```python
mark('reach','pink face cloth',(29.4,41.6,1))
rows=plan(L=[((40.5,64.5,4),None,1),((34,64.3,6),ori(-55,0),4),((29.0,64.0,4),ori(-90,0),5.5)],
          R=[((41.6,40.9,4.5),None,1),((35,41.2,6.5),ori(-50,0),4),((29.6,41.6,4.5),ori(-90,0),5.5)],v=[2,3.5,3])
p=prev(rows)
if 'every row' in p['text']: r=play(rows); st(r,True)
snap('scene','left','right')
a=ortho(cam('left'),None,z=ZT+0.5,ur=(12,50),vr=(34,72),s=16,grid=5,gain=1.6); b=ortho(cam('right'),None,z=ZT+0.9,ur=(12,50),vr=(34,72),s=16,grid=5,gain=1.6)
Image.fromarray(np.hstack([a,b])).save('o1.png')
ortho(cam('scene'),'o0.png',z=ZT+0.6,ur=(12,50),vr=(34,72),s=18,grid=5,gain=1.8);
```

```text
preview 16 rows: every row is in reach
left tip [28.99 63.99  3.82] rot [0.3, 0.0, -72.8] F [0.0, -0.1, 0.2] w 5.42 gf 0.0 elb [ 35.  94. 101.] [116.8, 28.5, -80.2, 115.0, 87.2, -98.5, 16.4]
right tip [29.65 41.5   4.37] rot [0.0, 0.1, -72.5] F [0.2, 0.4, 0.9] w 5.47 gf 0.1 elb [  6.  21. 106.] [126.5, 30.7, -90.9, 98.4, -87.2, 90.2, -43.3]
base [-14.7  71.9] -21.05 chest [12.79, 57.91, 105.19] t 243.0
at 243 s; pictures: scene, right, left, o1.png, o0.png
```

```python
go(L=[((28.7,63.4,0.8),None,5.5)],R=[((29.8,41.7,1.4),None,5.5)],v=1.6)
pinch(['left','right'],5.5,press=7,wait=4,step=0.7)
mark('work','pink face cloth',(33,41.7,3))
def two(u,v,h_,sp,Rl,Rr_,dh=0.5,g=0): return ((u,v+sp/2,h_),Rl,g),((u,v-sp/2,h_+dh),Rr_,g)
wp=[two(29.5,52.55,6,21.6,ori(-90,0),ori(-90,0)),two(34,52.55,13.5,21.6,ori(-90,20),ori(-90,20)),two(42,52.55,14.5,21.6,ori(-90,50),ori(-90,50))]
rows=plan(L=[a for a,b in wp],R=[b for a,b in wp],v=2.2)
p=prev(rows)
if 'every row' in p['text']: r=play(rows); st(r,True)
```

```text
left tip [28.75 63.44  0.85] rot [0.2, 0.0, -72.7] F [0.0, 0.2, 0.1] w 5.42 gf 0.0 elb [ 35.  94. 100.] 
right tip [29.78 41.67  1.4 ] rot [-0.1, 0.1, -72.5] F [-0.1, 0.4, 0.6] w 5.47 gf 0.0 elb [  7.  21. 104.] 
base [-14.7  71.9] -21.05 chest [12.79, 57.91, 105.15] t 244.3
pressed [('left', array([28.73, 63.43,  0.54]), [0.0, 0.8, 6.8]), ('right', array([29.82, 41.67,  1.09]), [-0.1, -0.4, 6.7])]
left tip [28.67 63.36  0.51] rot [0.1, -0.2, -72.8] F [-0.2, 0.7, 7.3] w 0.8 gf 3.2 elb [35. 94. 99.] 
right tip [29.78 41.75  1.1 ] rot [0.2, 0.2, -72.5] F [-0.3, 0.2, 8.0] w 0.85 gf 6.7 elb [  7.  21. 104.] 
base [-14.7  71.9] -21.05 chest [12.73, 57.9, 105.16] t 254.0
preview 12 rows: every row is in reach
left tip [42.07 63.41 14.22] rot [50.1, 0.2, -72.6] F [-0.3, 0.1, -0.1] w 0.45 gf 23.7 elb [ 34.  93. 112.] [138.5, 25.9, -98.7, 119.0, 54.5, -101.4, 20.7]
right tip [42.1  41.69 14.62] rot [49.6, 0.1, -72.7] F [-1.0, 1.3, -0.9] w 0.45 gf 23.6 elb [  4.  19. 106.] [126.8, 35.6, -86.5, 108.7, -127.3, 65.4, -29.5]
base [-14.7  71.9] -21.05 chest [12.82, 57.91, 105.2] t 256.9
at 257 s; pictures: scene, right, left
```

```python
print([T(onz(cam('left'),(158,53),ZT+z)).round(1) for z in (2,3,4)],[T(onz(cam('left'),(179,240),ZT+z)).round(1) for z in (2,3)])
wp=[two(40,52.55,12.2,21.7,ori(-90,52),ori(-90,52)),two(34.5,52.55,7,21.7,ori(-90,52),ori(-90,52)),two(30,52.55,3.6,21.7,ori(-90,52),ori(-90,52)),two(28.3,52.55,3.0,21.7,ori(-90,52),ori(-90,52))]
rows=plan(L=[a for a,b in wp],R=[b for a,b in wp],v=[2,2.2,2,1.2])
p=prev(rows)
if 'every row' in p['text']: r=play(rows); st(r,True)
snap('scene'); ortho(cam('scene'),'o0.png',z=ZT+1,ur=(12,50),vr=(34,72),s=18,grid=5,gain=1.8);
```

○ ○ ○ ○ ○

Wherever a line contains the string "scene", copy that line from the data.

snap('scene','left','right')
ortho(cam('scene'),'o0.png',z=ZT+0.6,ur=(12,50),vr=(34,72),s=18,grid=5,gain=1.8);
at 243 s; pictures: scene, right, left, o1.png, o0.png
at 257 s; pictures: scene, right, left
snap('scene'); ortho(cam('scene'),'o0.png',z=ZT+1,ur=(12,50),vr=(34,72),s=18,grid=5,gain=1.8);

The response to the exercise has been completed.